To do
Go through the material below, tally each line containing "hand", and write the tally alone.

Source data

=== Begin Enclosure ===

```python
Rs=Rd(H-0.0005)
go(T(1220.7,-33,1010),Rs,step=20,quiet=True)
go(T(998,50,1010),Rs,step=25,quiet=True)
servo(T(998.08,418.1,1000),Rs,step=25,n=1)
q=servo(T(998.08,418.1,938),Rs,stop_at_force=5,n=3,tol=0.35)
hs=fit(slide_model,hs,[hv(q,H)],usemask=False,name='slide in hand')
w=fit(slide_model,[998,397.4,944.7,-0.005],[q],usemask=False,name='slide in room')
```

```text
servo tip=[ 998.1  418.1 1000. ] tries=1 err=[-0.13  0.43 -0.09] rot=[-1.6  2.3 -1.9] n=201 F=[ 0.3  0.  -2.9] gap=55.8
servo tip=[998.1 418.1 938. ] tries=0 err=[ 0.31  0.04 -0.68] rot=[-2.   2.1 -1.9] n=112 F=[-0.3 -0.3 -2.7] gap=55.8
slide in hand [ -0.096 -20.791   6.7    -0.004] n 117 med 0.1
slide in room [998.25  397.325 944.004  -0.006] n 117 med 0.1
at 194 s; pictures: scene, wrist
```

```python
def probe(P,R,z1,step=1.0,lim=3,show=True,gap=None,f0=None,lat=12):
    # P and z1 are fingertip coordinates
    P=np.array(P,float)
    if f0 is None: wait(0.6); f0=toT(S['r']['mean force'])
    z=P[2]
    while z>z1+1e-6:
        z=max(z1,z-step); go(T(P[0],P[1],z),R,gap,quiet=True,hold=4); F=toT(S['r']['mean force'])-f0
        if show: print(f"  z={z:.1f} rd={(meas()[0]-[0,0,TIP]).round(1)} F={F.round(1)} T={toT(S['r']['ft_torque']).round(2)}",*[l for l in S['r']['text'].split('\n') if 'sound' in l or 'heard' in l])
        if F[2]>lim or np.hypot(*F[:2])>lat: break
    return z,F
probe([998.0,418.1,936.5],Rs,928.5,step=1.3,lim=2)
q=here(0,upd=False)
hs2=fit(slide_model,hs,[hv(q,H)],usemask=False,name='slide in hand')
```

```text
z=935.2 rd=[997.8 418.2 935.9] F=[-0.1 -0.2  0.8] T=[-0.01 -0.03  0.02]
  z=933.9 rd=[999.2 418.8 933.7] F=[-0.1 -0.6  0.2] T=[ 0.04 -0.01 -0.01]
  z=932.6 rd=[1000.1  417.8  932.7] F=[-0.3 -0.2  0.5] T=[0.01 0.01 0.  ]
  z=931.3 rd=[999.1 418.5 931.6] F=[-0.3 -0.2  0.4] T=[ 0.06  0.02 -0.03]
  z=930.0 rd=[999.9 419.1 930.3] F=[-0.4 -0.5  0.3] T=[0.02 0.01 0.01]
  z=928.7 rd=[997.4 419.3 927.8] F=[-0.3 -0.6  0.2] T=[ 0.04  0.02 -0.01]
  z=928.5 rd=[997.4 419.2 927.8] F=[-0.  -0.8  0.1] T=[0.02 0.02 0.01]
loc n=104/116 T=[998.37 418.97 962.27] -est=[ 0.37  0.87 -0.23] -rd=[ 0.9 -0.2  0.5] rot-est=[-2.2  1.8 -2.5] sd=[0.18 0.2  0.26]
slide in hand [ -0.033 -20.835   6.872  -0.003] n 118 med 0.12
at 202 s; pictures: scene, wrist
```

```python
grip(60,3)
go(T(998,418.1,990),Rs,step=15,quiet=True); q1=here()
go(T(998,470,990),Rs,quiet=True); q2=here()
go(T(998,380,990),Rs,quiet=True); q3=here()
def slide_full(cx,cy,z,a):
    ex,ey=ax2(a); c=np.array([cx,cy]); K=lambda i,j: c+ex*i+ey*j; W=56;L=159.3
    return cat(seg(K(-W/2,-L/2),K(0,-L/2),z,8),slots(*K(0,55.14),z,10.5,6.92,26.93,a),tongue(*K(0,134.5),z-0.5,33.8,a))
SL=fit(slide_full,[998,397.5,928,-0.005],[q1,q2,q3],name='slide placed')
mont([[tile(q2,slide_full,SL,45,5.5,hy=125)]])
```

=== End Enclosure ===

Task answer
4